Opinion is divided over the effectiveness of using electroconvulsive therapy (ECT) to treat severe depression that has not responded to other forms of therapy.
Use of the therapy is controversial mainly due to concerns about its efficacy and side effect profile. ECT alone does not usually provide a sustained benefit and those who remit often suffer a relapse of their condition within six months.
In 1999, a report from the United States Surgeon General on Mental Health summarized the opinion of psychiatrists regarding ECT at that time. This report stated that ECT was an effective treatment for severe depression, mania and some states of psychosis, leading to remission in 60% to 70% of cases.

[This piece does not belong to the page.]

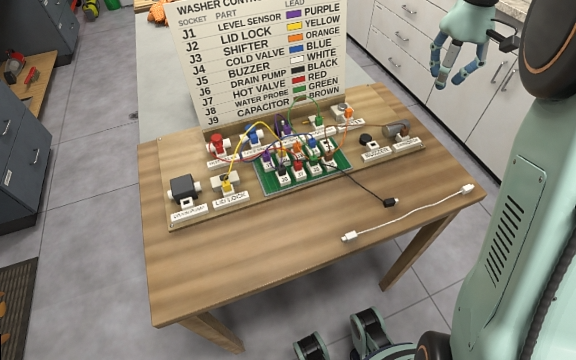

The therapy was not shown to be effective, however, as a treatment for dysthymia, anxiety disorder, personality disorder or substance abuse. Furthermore, the report said that the therapy has no long-term effect in terms of preventing people form committing suicide and can only offer a short-term benefit for an acute episode of illness. Follow-up therapy would therefore be required in the form of medication of further monthly or weekly ECT.

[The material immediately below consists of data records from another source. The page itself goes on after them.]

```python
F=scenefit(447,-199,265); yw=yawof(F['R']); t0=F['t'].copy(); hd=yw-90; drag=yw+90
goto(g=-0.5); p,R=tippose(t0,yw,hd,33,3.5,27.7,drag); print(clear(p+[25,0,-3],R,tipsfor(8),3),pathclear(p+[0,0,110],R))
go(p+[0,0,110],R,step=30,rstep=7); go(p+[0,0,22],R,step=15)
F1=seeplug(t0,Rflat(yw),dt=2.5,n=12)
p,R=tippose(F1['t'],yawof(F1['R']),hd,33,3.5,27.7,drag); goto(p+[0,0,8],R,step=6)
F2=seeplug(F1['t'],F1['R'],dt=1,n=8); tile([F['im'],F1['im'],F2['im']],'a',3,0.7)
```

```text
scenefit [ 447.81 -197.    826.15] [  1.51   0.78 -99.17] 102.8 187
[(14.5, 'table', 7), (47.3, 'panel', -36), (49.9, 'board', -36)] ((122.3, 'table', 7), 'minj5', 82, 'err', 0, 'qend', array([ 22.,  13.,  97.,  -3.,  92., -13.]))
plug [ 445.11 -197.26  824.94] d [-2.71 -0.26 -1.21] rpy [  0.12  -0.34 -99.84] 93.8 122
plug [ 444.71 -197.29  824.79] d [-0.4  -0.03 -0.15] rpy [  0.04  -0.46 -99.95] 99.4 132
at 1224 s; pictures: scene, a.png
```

A 2003 report from the United Kingdom came from the UK ECT Review group who compared literature on the efficacy of ECT versus placebo. This report demonstrated that ECT was significantly more effective than placebo or antidepressant medication.
Another major report followed in 2004. A multicenter follow-up study of New York patients who had undergone ECT showed that only 30% to 47% of individuals remitted. However, when individuals with personality disorders or schizoaffective disorder were omitted from the analysis, the remission rate increased by as much as 70%.